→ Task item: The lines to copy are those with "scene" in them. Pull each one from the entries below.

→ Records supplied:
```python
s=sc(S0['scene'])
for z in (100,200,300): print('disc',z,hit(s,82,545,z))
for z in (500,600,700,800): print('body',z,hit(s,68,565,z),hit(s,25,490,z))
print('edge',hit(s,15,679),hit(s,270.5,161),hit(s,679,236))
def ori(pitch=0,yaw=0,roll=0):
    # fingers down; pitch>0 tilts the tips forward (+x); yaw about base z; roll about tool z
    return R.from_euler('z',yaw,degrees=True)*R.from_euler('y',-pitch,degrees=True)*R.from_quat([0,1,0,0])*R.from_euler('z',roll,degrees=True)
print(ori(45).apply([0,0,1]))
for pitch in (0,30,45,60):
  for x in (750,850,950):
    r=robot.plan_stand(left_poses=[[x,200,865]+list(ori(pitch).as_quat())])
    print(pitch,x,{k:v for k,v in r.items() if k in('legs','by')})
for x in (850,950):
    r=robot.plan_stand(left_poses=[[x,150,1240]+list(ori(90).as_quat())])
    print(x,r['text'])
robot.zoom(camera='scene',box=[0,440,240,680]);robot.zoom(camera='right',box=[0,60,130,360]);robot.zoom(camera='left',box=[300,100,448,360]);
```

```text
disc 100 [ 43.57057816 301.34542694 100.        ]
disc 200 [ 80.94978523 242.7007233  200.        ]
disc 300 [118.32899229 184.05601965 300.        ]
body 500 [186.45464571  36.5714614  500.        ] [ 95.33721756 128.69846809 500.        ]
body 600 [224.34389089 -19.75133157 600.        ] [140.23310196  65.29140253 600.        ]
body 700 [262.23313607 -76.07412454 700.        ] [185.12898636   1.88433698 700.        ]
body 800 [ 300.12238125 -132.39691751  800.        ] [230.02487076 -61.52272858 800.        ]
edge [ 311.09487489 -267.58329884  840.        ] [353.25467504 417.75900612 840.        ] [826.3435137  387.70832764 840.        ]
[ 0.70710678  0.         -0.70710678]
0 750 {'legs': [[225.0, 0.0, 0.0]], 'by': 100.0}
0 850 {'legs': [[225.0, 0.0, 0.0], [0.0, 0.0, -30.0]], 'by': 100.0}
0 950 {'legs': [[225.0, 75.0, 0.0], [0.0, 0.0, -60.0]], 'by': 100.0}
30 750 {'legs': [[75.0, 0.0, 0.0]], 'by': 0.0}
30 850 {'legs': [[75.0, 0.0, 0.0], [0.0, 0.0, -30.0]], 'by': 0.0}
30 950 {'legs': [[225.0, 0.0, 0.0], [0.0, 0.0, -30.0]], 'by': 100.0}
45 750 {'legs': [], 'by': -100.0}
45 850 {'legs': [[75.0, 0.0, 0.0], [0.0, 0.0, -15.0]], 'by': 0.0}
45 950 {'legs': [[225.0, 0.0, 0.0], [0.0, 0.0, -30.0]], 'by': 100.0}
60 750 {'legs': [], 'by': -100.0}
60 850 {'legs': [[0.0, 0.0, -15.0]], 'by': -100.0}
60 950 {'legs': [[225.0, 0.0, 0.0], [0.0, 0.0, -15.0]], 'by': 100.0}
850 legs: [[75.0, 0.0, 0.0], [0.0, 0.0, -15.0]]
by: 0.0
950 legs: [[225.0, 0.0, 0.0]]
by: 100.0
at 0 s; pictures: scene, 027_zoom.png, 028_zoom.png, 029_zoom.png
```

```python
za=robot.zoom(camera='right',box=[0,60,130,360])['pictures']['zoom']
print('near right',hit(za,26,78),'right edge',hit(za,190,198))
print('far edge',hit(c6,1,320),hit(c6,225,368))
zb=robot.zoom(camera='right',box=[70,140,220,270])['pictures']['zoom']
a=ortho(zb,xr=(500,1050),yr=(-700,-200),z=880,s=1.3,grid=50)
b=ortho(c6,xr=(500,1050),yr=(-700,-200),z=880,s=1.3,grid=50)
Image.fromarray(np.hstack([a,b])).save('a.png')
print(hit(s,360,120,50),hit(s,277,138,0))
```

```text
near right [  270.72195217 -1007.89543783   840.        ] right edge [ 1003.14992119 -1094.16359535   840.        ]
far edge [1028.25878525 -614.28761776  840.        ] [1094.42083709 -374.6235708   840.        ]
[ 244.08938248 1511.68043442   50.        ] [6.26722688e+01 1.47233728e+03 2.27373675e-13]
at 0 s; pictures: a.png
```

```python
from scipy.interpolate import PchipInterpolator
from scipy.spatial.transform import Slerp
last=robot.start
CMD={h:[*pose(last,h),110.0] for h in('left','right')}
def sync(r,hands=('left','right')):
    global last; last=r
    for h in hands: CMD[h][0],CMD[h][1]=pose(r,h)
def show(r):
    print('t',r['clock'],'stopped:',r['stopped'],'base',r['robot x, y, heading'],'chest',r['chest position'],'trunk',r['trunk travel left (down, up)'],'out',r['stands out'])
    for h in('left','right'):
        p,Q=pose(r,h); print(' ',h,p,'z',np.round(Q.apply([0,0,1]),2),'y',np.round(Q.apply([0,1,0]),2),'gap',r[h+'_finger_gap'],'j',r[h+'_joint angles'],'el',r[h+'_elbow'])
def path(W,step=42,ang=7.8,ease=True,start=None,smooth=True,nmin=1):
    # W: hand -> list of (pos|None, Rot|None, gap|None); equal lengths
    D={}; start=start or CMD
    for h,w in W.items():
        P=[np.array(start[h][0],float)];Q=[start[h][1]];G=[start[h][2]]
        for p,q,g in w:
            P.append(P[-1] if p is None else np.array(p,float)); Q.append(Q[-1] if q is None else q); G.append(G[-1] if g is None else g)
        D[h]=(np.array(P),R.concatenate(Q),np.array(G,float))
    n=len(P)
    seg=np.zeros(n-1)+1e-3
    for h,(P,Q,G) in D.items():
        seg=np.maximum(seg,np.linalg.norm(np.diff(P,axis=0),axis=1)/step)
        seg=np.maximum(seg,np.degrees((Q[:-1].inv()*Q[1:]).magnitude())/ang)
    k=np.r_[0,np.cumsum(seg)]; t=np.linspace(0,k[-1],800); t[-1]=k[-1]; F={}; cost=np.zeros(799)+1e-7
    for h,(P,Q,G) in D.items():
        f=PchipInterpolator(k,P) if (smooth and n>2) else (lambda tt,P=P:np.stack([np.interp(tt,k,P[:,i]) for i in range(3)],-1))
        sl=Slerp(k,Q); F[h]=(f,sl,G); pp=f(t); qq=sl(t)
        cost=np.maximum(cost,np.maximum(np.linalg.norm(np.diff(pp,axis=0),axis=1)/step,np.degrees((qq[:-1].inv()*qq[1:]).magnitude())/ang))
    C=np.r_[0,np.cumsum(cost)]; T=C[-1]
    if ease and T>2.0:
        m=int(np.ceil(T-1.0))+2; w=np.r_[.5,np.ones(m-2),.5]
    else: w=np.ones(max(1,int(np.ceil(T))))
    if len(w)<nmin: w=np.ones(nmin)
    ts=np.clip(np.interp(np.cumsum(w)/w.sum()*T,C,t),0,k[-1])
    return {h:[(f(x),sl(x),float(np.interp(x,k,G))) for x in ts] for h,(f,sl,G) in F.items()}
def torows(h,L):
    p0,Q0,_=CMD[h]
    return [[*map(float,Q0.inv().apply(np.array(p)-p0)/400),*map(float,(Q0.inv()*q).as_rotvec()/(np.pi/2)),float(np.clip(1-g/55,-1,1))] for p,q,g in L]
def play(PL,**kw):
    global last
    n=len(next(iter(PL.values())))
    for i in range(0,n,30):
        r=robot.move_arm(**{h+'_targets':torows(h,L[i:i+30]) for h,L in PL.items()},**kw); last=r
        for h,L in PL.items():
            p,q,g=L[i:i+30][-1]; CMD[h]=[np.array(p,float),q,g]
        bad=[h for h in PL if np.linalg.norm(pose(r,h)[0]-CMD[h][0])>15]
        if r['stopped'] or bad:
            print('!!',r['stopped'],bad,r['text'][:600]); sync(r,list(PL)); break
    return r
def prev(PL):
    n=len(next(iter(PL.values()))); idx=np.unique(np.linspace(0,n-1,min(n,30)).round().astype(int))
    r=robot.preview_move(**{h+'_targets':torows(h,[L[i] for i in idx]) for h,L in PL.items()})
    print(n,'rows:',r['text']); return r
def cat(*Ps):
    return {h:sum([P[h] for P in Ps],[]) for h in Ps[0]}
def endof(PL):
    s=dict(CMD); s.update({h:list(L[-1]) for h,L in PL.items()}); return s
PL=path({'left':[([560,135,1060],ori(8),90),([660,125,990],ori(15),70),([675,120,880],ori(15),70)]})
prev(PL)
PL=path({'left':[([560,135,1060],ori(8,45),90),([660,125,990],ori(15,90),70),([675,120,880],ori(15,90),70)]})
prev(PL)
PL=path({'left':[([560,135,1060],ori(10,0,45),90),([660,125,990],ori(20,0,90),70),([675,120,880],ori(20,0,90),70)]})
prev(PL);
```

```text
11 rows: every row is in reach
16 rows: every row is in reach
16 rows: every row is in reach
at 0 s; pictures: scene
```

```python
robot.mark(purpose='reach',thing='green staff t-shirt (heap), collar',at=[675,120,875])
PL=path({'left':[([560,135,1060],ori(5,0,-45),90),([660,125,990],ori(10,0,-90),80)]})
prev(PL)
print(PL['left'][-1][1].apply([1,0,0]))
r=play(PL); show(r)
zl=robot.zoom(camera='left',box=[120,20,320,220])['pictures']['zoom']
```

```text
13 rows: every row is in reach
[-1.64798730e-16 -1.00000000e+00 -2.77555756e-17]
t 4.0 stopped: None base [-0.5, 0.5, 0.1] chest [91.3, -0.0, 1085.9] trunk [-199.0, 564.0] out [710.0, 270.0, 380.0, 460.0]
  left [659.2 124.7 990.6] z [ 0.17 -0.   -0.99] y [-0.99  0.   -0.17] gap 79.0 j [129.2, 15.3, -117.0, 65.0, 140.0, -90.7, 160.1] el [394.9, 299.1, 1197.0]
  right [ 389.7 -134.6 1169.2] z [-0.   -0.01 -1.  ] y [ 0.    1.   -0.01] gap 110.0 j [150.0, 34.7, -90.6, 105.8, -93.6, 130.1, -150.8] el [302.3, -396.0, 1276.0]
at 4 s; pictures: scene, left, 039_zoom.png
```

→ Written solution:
s=sc(S0['scene'])
robot.zoom(camera='scene',box=[0,440,240,680]);robot.zoom(camera='right',box=[0,60,130,360]);robot.zoom(camera='left',box=[300,100,448,360]);
at 0 s; pictures: scene, 027_zoom.png, 028_zoom.png, 029_zoom.png
at 0 s; pictures: scene
at 4 s; pictures: scene, left, 039_zoom.png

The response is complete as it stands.